THR: Reality TV’s Overburdened, and Underrepresented, Workforce

Labor News, Industry News

Reprinted from The Hollywood Reporter by Toni-Ann Lagana on January 21, 2021.

“It’s 5 a.m., and my whole body is shaking,” writes Toni-Ann Lagana in The Hollywood Reporter. “Not because I’m cold or having a caffeine or drug withdrawal, but because I have been up for 18 hours straight, six days a week, for the past three months, working on an unscripted TV show. I am not a ‘veteran producer’ yet, but with a decade of experience under my belt on projects for major networks and streamers, I’ve seen enough to know that behind the scenes, the postproduction world in unscripted TV has changed.

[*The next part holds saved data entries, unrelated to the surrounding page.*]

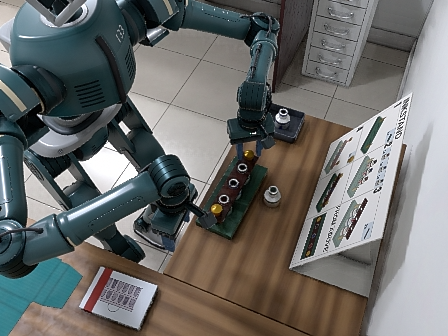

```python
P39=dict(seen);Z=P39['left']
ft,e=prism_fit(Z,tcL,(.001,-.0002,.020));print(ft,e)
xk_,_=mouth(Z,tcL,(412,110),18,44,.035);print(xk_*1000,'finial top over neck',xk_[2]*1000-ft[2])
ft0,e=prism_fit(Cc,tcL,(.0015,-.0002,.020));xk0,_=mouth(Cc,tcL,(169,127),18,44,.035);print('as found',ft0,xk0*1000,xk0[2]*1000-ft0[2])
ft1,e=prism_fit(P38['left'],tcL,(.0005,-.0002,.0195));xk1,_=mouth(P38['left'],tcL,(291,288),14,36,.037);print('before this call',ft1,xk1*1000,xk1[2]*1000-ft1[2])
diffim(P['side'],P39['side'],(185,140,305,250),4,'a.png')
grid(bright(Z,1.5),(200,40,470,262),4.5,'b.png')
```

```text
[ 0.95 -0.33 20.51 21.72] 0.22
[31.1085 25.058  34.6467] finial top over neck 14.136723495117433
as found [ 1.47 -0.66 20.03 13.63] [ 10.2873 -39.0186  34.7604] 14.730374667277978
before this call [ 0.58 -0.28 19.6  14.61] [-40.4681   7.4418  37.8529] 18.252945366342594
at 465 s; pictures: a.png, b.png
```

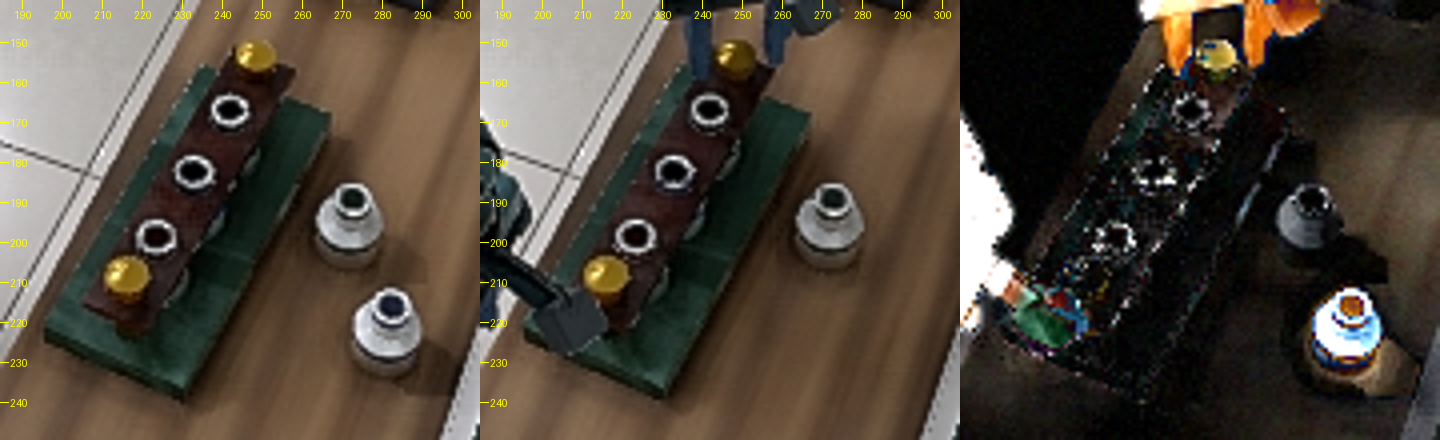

“Story producers, most of whom are freelancers, are traditionally leaned on in reality formats to go through hours of footage and create a rough ‘string out,’ a sequence of clips strung together in the order that an editor will later cut. But that job description has become a ‘frankenbite’ — a term for editing sound bites together to create a different sentence or meaning — of what it was versus what it actually is today. And, unlike editors, story producers do not have a union to turn to for help setting guidelines for workplaces that are rapidly changing because of tech advances and remote setups during the pandemic.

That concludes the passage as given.